旁头看着的祁灼,忙伸手按住祁酒,对着他微微摇头,婉婉传音入密道:“王兄不可。”
“为何?”祁酒不解。
“比武大会,是严禁作弊的。”祁灼定定看着祁酒。
祁酒的眼瞳微微一闪。
是啊,比武大会严禁作弊。
他若是抚出了清心曲,叫苏苏回过了神,便不是等同帮她作弊了么?
可是——
抬眸看着洛歌一动不动的身影,再看着男子诡异无比的笑容,祁酒的心蓦然刺痛了一下。
“我不想看到苏苏受伤。”因为他曾暗许诺,要守护苏苏的。
“王兄,苏苏她曾是帝神,她有灵珠护体,她不会死。你要相信她。”祁灼知道祁酒心里头因为丹药开始疼了,便轻轻拍了拍他的手,以示安慰。
“云凡兄,你要相信苏苏。她是这世间,唯一尚存的创世神了。她的神识可不是常人所能比的,那区区虫蛊,定然奈何不了她。”离螭见状,也忍不住安慰起来。
祁酒眸中,神色变了好几番。而后轻轻抚摸了一下心口,缓缓垂下手轻声颔首应下:“好。”

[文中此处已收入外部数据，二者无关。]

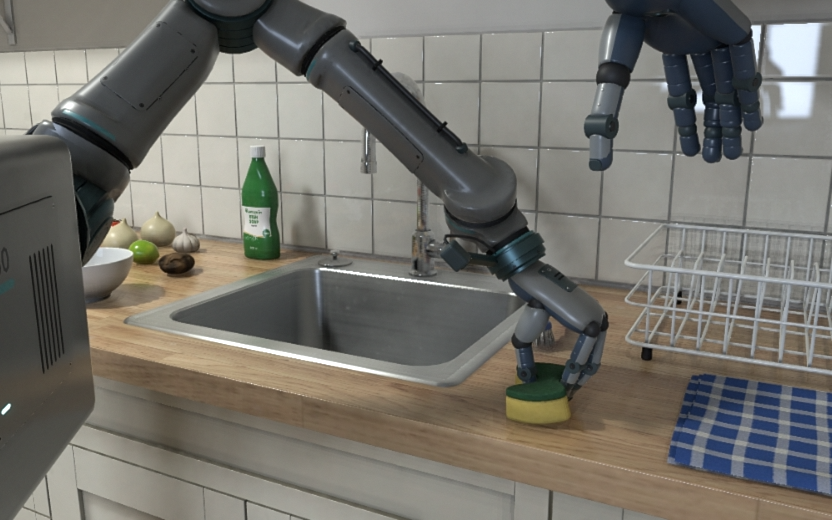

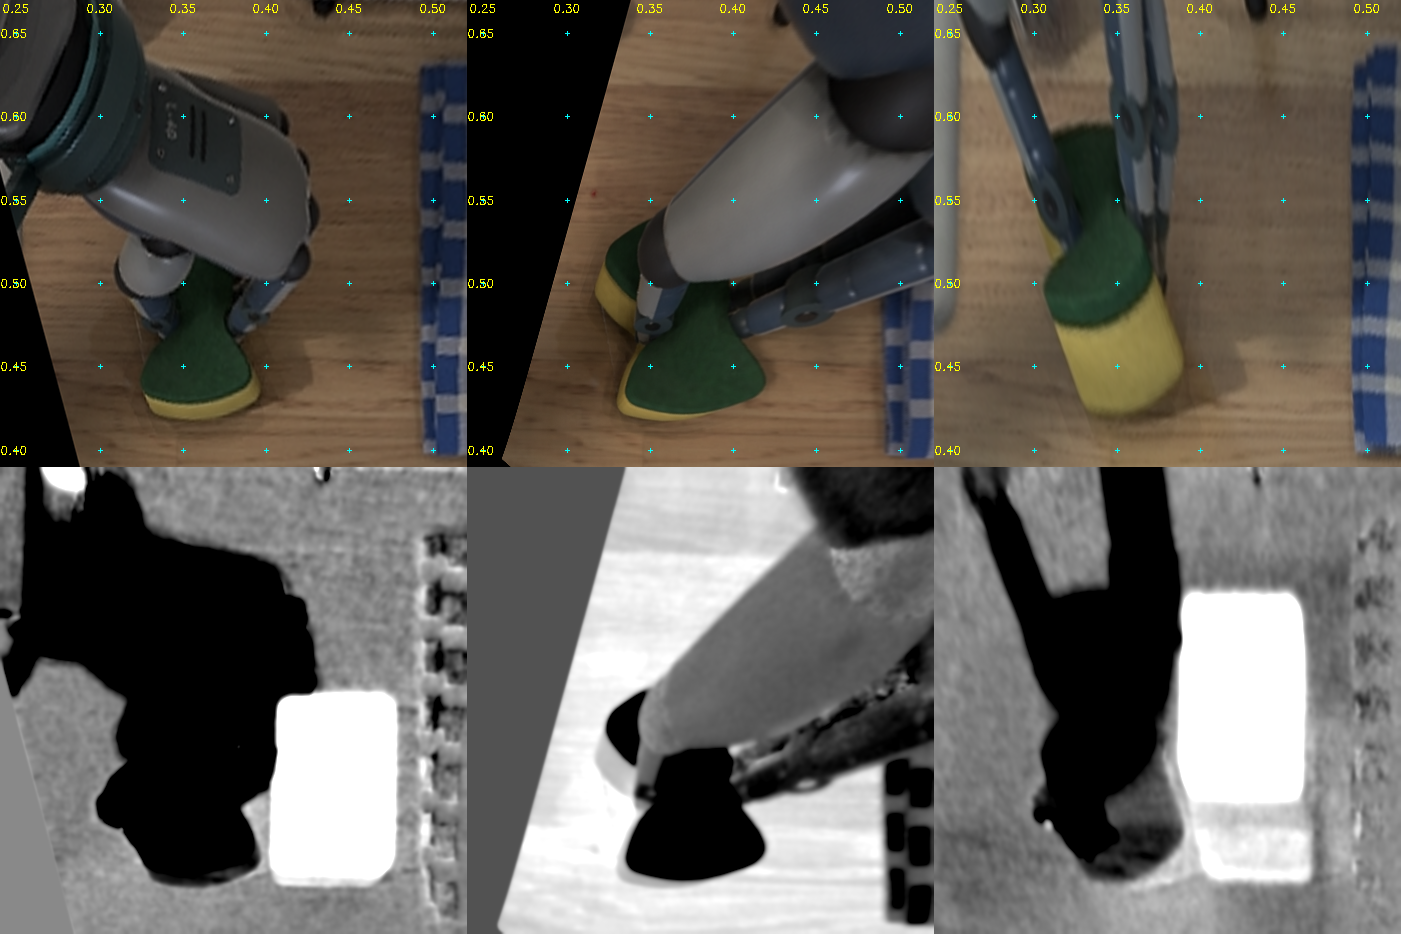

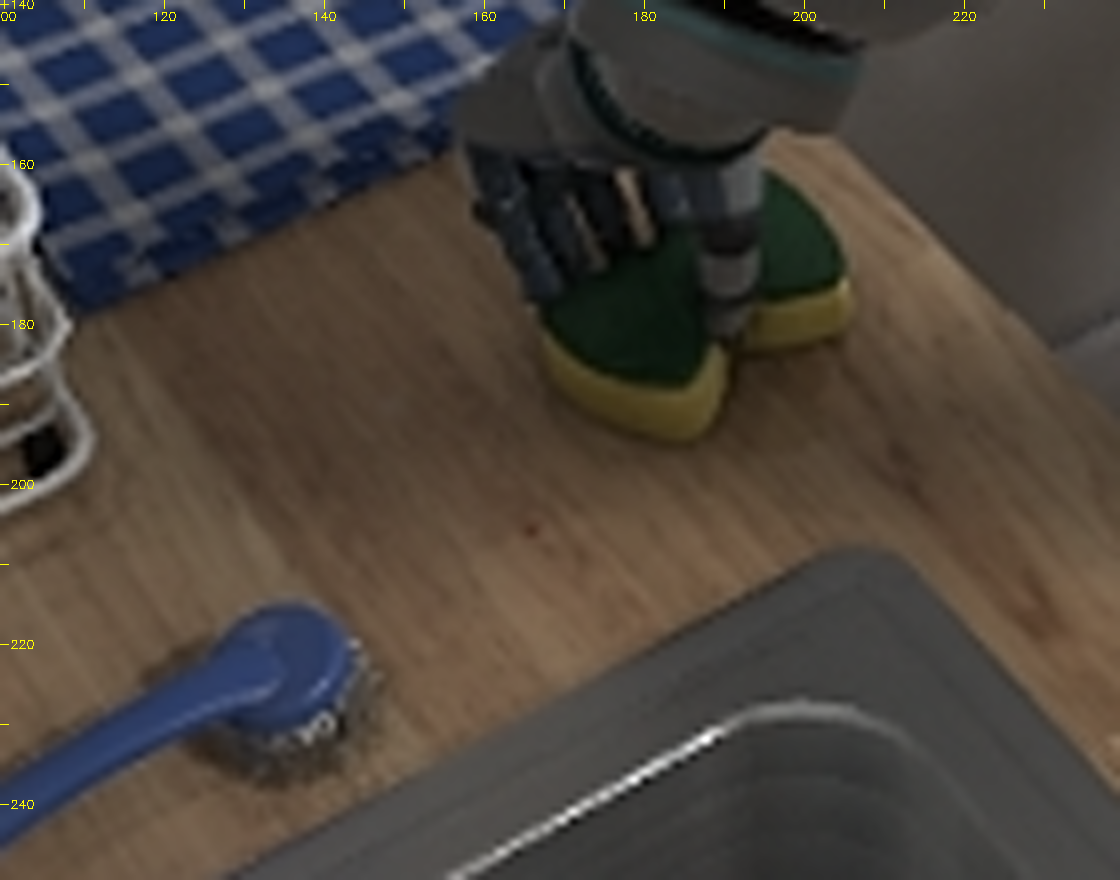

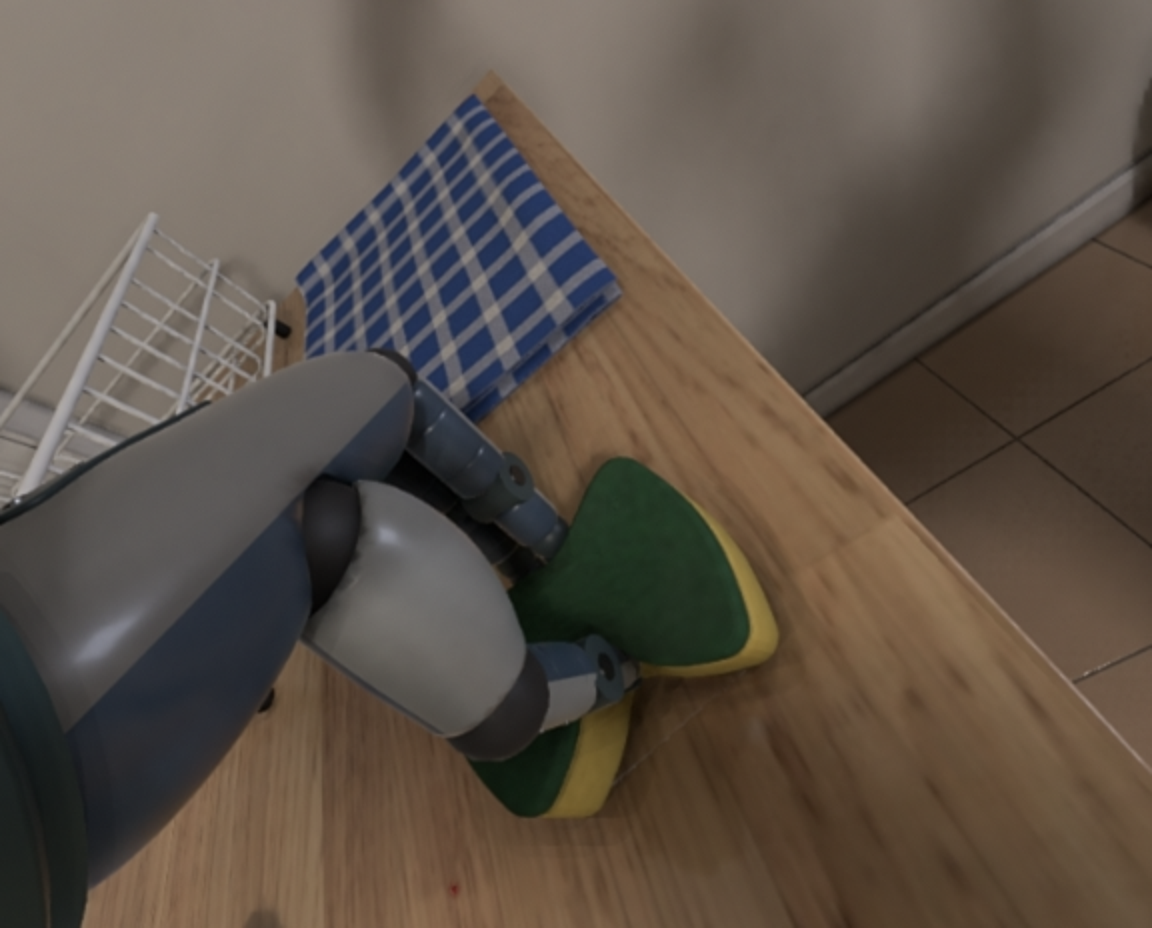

却说洛歌,自那虫蛊进入神识海之后,便化作一个一身黑袍的男子,对着洛歌的灵魂便要砍打下去。
这时,他忽而看到了被囚禁在一边的羌白。
男子愣愣,而后继续砍向洛歌的灵魂。
彼时,洛歌的灵魂忽而迸射出一道惊人的绿光,那光芒刺的羌白眼睛都疼了起来。
他干脆闭起了眼睛,直到听到一声惨叫,这才睁开了眼睛来。
放眼看去,哪里还有半分男子的影子,有的不过团团云雾罢了。
羌白眯着眼睛朝洛歌的灵魂看了过去,看到一颗碧绿色的珠子左右浮动一番,而后缓缓隐入了那灵魂之内。
方才,莫不是这珠子,护了灵魂,叫男子化成飞灰了罢?
心中这个念头一闪而逝,羌白忍不住打了一个激灵。
这臭丫头身上藏匿着的秘密,倒还真是多。
再看擂台上,男子仍旧诡异地笑着。
“笑够了么?”这时,一道空灵随和的声音从面前传来。
男子愣愣,竟是下意识将心头话脱口而出:“你怎么没死?”
面前的黑衣少女,缓缓扭动了一下脖子,吐出一口浊气,而后睁开闭上了的眼睛。此时此刻,她的眼中,盛满了妖冶的红色,只是无人看到罢了。
“我怎么会,死在这里呢?”洛歌微微一笑,缓缓举起了手中的长剑,“你已经出了一招,礼尚往来,该轮到我了罢。”
“不,不,不要——”男子微微摇着头,他的面色立刻惨白了起来。
他只会虫蛊之道,本身的修为并不是很高,才堪堪乘劫之境。
是以当洛歌一剑挥出来的时候,他连逃的机会都没有,便成了剑下亡魂。
看见他吐着血倒地,众人无一不是唏嘘的。
自古苗疆一带便被人敬畏,因为苗疆人擅使虫蛊。虫蛊是甚么,那可是邪魔之辈的人才会用的邪魔玩意儿。
瞧这人,生的阴里阴气的,一看便不像是什么好人。
听听吧,方才他便说着要将洛歌杀了来着。
索性死了,左右大会也是准允杀人。
死了活该!
洛歌知道自己晋级第五轮之后,便收了长剑,面不改色地跃下台,走到祁酒身旁。
她见他面色不大好,便知方才是丹药作用了。
心头疼了疼,洛歌挑唇一笑,伸手勾了勾祁酒的下巴:“本姑娘无碍,还请这位公子宽心。”
“无碍便是好。”祁酒顺势握住了她的手,而后轻轻抱了抱她。
方才,真的将他吓到了。
在回了太傅府,众人各自阐述今儿情况。
除了洛云轻因为最后一战时分心而被苏紫御打下台子,众人俱是顺力进入了第五轮的。
而轩辕云景,也因着修为弱势,而败在了洛天的手中。
“姐姐,听闻今儿你碰见了一个使用虫蛊的苗疆人。”洛天为旁边的洛云轻夹了一筷子菜,而后担忧地看向前者。
“嗯。回来后我隐隐觉着不对,便推演了一番,果真如同我所想一般,他本便是邪道中者。”洛歌捻起酒杯摩挲着,缓缓抿了一口,轻描淡写地说。